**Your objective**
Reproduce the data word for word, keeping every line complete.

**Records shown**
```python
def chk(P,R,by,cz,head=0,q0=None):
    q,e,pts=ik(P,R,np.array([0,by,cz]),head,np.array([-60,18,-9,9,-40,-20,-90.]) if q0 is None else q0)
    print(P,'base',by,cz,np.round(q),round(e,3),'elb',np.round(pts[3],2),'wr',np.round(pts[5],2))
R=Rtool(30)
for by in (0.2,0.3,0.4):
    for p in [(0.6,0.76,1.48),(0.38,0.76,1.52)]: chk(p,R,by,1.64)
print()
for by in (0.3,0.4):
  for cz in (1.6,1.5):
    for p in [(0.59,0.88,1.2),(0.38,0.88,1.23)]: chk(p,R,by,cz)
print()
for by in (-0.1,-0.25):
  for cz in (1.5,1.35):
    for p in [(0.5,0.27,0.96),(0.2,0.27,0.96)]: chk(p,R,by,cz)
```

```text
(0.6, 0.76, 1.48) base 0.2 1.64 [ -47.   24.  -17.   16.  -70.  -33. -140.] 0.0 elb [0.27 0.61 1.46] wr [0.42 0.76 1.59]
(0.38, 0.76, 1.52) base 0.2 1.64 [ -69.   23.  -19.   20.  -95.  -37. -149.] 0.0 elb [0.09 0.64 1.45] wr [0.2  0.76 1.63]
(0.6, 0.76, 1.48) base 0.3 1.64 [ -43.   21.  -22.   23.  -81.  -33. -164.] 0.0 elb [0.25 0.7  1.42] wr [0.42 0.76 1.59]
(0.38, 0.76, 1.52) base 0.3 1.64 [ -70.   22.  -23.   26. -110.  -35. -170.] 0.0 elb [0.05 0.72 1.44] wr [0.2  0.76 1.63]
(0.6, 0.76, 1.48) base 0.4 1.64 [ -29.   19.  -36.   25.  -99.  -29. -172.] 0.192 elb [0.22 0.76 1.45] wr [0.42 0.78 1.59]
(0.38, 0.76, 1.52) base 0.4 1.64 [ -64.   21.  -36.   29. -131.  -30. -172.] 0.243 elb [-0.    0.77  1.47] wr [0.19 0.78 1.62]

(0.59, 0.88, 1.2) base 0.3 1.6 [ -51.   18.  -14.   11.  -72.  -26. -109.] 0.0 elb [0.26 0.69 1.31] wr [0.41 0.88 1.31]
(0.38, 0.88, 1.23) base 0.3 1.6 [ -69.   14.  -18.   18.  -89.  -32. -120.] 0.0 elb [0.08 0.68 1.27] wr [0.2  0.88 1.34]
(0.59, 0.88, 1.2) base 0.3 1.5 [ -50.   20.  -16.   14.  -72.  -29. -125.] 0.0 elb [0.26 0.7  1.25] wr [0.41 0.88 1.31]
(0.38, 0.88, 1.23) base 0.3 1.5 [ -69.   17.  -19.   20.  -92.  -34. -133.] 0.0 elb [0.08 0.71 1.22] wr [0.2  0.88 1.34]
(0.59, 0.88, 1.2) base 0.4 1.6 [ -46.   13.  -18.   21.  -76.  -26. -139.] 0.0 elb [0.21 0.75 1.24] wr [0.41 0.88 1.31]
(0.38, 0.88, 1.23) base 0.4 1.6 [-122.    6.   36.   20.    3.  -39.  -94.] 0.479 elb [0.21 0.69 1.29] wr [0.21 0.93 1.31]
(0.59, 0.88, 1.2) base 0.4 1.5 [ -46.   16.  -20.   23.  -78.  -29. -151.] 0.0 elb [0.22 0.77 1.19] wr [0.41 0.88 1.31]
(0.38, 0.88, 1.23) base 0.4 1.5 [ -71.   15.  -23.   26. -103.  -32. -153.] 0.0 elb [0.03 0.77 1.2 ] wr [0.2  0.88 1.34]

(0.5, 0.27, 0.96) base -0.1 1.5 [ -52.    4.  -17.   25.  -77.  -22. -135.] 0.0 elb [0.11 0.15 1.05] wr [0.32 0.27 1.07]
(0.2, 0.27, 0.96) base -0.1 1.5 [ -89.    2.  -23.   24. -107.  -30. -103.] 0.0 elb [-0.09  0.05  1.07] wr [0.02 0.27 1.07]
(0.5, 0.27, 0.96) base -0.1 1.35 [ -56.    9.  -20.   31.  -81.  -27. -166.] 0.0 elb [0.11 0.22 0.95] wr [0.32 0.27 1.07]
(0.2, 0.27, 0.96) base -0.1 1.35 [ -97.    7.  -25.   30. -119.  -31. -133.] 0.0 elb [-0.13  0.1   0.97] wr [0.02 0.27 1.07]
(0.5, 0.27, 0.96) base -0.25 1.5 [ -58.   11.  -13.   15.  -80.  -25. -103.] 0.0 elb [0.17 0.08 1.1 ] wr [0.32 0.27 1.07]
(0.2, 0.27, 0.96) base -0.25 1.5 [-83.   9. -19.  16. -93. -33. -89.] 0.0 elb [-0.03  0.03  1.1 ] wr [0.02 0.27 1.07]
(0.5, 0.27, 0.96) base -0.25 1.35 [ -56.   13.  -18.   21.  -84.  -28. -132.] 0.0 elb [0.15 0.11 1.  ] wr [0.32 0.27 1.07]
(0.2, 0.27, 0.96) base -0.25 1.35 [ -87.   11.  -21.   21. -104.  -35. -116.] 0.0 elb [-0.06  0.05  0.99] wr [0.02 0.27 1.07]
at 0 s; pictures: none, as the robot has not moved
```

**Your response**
```python
def chk(P,R,by,cz,head=0,q0=None):
    q,e,pts=ik(P,R,np.array([0,by,cz]),head,np.array([-60,18,-9,9,-40,-20,-90.]) if q0 is None else q0)
    print(P,'base',by,cz,np.round(q),round(e,3),'elb',np.round(pts[3],2),'wr',np.round(pts[5],2))
R=Rtool(30)
for by in (0.2,0.3,0.4):
    for p in [(0.6,0.76,1.48),(0.38,0.76,1.52)]: chk(p,R,by,1.64)
print()
for by in (0.3,0.4):
  for cz in (1.6,1.5):
    for p in [(0.59,0.88,1.2),(0.38,0.88,1.23)]: chk(p,R,by,cz)
print()
for by in (-0.1,-0.25):
  for cz in (1.5,1.35):
    for p in [(0.5,0.27,0.96),(0.2,0.27,0.96)]: chk(p,R,by,cz)
```

```text
(0.6, 0.76, 1.48) base 0.2 1.64 [ -47.   24.  -17.   16.  -70.  -33. -140.] 0.0 elb [0.27 0.61 1.46] wr [0.42 0.76 1.59]
(0.38, 0.76, 1.52) base 0.2 1.64 [ -69.   23.  -19.   20.  -95.  -37. -149.] 0.0 elb [0.09 0.64 1.45] wr [0.2  0.76 1.63]
(0.6, 0.76, 1.48) base 0.3 1.64 [ -43.   21.  -22.   23.  -81.  -33. -164.] 0.0 elb [0.25 0.7  1.42] wr [0.42 0.76 1.59]
(0.38, 0.76, 1.52) base 0.3 1.64 [ -70.   22.  -23.   26. -110.  -35. -170.] 0.0 elb [0.05 0.72 1.44] wr [0.2  0.76 1.63]
(0.6, 0.76, 1.48) base 0.4 1.64 [ -29.   19.  -36.   25.  -99.  -29. -172.] 0.192 elb [0.22 0.76 1.45] wr [0.42 0.78 1.59]
(0.38, 0.76, 1.52) base 0.4 1.64 [ -64.   21.  -36.   29. -131.  -30. -172.] 0.243 elb [-0.    0.77  1.47] wr [0.19 0.78 1.62]

(0.59, 0.88, 1.2) base 0.3 1.6 [ -51.   18.  -14.   11.  -72.  -26. -109.] 0.0 elb [0.26 0.69 1.31] wr [0.41 0.88 1.31]
(0.38, 0.88, 1.23) base 0.3 1.6 [ -69.   14.  -18.   18.  -89.  -32. -120.] 0.0 elb [0.08 0.68 1.27] wr [0.2  0.88 1.34]
(0.59, 0.88, 1.2) base 0.3 1.5 [ -50.   20.  -16.   14.  -72.  -29. -125.] 0.0 elb [0.26 0.7  1.25] wr [0.41 0.88 1.31]
(0.38, 0.88, 1.23) base 0.3 1.5 [ -69.   17.  -19.   20.  -92.  -34. -133.] 0.0 elb [0.08 0.71 1.22] wr [0.2  0.88 1.34]
(0.59, 0.88, 1.2) base 0.4 1.6 [ -46.   13.  -18.   21.  -76.  -26. -139.] 0.0 elb [0.21 0.75 1.24] wr [0.41 0.88 1.31]
(0.38, 0.88, 1.23) base 0.4 1.6 [-122.    6.   36.   20.    3.  -39.  -94.] 0.479 elb [0.21 0.69 1.29] wr [0.21 0.93 1.31]
(0.59, 0.88, 1.2) base 0.4 1.5 [ -46.   16.  -20.   23.  -78.  -29. -151.] 0.0 elb [0.22 0.77 1.19] wr [0.41 0.88 1.31]
(0.38, 0.88, 1.23) base 0.4 1.5 [ -71.   15.  -23.   26. -103.  -32. -153.] 0.0 elb [0.03 0.77 1.2 ] wr [0.2  0.88 1.34]

(0.5, 0.27, 0.96) base -0.1 1.5 [ -52.    4.  -17.   25.  -77.  -22. -135.] 0.0 elb [0.11 0.15 1.05] wr [0.32 0.27 1.07]
(0.2, 0.27, 0.96) base -0.1 1.5 [ -89.    2.  -23.   24. -107.  -30. -103.] 0.0 elb [-0.09  0.05  1.07] wr [0.02 0.27 1.07]
(0.5, 0.27, 0.96) base -0.1 1.35 [ -56.    9.  -20.   31.  -81.  -27. -166.] 0.0 elb [0.11 0.22 0.95] wr [0.32 0.27 1.07]
(0.2, 0.27, 0.96) base -0.1 1.35 [ -97.    7.  -25.   30. -119.  -31. -133.] 0.0 elb [-0.13  0.1   0.97] wr [0.02 0.27 1.07]
(0.5, 0.27, 0.96) base -0.25 1.5 [ -58.   11.  -13.   15.  -80.  -25. -103.] 0.0 elb [0.17 0.08 1.1 ] wr [0.32 0.27 1.07]
(0.2, 0.27, 0.96) base -0.25 1.5 [-83.   9. -19.  16. -93. -33. -89.] 0.0 elb [-0.03  0.03  1.1 ] wr [0.02 0.27 1.07]
(0.5, 0.27, 0.96) base -0.25 1.35 [ -56.   13.  -18.   21.  -84.  -28. -132.] 0.0 elb [0.15 0.11 1.  ] wr [0.32 0.27 1.07]
(0.2, 0.27, 0.96) base -0.25 1.35 [ -87.   11.  -21.   21. -104.  -35. -116.] 0.0 elb [-0.06  0.05  0.99] wr [0.02 0.27 1.07]
at 0 s; pictures: none, as the robot has not moved
```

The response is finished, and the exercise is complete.